DOI: 10.1002/alz.081842 ISSN: 1552-5260

Blood‐brain barrier disruption measured by dynamic contrast‐enhanced MRI in Alzheimer’s disease

Boris‐Stephan Rauchmann, Hannah Toth, Selim Üstün Guersel, Philine Schirge, Meike Schweiger, Matthias Brendel, Nicolai Franzmeier, Niclas Lamby, Lena Burow, Carolin Isabella Kurz, Carolin Koriath, Maia Tato, Boris Papazov, Joanna Moussiopoulou, Oliver Michael Pogarell, Daniel Keeser, Olaf Dietrich, Sophia Stöcklein, Klaus Seelos, Robert Perneczky
  • Psychiatry and Mental health
  • Cellular and Molecular Neuroscience
  • Geriatrics and Gerontology
  • Neurology (clinical)
  • Developmental Neuroscience
  • Health Policy
  • Epidemiology



Alzheimer’s disease (AD) is characterized by the accumulation of amyloid beta (Aß) plaques in the brain. Blood‐brain barrier (BBB) dysfunction has been associated with AD. Aß‐plaques have been found to disrupt the BBB, leading to increased permeability and invasion of immune cells into the CNS and triggering an inflammatory response, and contributing to neurodegeneration. In this study, we investigated BBB disruption in Alzheimer’s disease and its associations with amyloid deposition and clinical severity, and cognitive decline.

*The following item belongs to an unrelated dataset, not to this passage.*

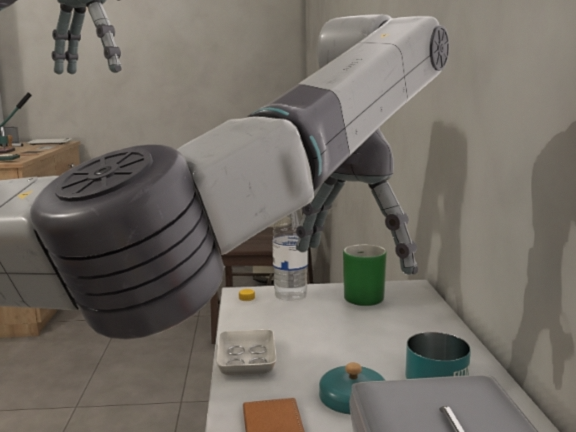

In this cross‐sectional study, n = 16 AD patients were included. AD patients were defined as amyloid positive by CSF amyloid‐ß42/amyloid‐ß40 ratio < 5,5% and a Mini‐Mental‐State Examination (MMSE) score < 27. Dynamic contrast‐enhanced magnetic resonance imaging (DCE MRI), a non‐invasive imaging technique that uses intravenously injected gadolinium to quantify the permeability of the BBB has been acquired. DCE‐MRI quantification was quantified using the Patlak method. To analyse the regional degree of BBB disruption the AAL atlas was warped onto the Patlak maps and the median of each ROI was calculated. The cortical amyloid deposition has been quantified using 18F]flutemetamol ß‐amyloid‐PET and cognitive performance was assessed using the Alzheimer’s Disease neuropsychological battery (CERAD‐NB). Associations were tested using linear regression models adjusted for age and sex in SPSS.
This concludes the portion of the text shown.